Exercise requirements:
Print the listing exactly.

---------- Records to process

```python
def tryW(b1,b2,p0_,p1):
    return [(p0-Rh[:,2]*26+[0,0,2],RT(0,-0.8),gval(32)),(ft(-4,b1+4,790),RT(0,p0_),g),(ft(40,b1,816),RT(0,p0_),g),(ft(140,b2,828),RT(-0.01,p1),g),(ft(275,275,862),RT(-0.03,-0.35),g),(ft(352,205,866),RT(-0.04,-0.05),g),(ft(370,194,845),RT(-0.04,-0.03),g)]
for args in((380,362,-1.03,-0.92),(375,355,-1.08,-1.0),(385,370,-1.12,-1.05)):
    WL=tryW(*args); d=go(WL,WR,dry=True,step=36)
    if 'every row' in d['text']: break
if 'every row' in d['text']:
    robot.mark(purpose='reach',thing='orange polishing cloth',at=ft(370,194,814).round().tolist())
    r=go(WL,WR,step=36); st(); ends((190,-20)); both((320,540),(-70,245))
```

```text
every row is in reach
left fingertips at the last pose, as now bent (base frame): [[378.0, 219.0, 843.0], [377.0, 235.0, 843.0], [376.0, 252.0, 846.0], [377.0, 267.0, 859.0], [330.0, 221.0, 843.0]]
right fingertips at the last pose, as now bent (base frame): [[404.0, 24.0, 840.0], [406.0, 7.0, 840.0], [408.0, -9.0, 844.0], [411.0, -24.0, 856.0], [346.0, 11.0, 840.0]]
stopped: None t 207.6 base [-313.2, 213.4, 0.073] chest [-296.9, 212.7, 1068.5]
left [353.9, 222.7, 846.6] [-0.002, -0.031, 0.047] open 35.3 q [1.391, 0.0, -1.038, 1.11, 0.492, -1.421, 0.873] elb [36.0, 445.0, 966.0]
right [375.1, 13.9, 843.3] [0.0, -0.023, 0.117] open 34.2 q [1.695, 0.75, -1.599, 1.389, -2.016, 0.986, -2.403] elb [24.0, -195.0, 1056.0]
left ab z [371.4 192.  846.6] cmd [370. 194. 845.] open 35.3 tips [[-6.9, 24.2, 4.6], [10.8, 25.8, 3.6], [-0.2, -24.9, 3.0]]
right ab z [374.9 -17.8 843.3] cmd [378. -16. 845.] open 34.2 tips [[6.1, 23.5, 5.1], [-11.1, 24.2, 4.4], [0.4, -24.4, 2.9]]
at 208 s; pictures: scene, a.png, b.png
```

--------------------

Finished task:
```python
def tryW(b1,b2,p0_,p1):
    return [(p0-Rh[:,2]*26+[0,0,2],RT(0,-0.8),gval(32)),(ft(-4,b1+4,790),RT(0,p0_),g),(ft(40,b1,816),RT(0,p0_),g),(ft(140,b2,828),RT(-0.01,p1),g),(ft(275,275,862),RT(-0.03,-0.35),g),(ft(352,205,866),RT(-0.04,-0.05),g),(ft(370,194,845),RT(-0.04,-0.03),g)]
for args in((380,362,-1.03,-0.92),(375,355,-1.08,-1.0),(385,370,-1.12,-1.05)):
    WL=tryW(*args); d=go(WL,WR,dry=True,step=36)
    if 'every row' in d['text']: break
if 'every row' in d['text']:
    robot.mark(purpose='reach',thing='orange polishing cloth',at=ft(370,194,814).round().tolist())
    r=go(WL,WR,step=36); st(); ends((190,-20)); both((320,540),(-70,245))
```

```text
every row is in reach
left fingertips at the last pose, as now bent (base frame): [[378.0, 219.0, 843.0], [377.0, 235.0, 843.0], [376.0, 252.0, 846.0], [377.0, 267.0, 859.0], [330.0, 221.0, 843.0]]
right fingertips at the last pose, as now bent (base frame): [[404.0, 24.0, 840.0], [406.0, 7.0, 840.0], [408.0, -9.0, 844.0], [411.0, -24.0, 856.0], [346.0, 11.0, 840.0]]
stopped: None t 207.6 base [-313.2, 213.4, 0.073] chest [-296.9, 212.7, 1068.5]
left [353.9, 222.7, 846.6] [-0.002, -0.031, 0.047] open 35.3 q [1.391, 0.0, -1.038, 1.11, 0.492, -1.421, 0.873] elb [36.0, 445.0, 966.0]
right [375.1, 13.9, 843.3] [0.0, -0.023, 0.117] open 34.2 q [1.695, 0.75, -1.599, 1.389, -2.016, 0.986, -2.403] elb [24.0, -195.0, 1056.0]
left ab z [371.4 192.  846.6] cmd [370. 194. 845.] open 35.3 tips [[-6.9, 24.2, 4.6], [10.8, 25.8, 3.6], [-0.2, -24.9, 3.0]]
right ab z [374.9 -17.8 843.3] cmd [378. -16. 845.] open 34.2 tips [[6.1, 23.5, 5.1], [-11.1, 24.2, 4.4], [0.4, -24.4, 2.9]]
at 208 s; pictures: scene, a.png, b.png
```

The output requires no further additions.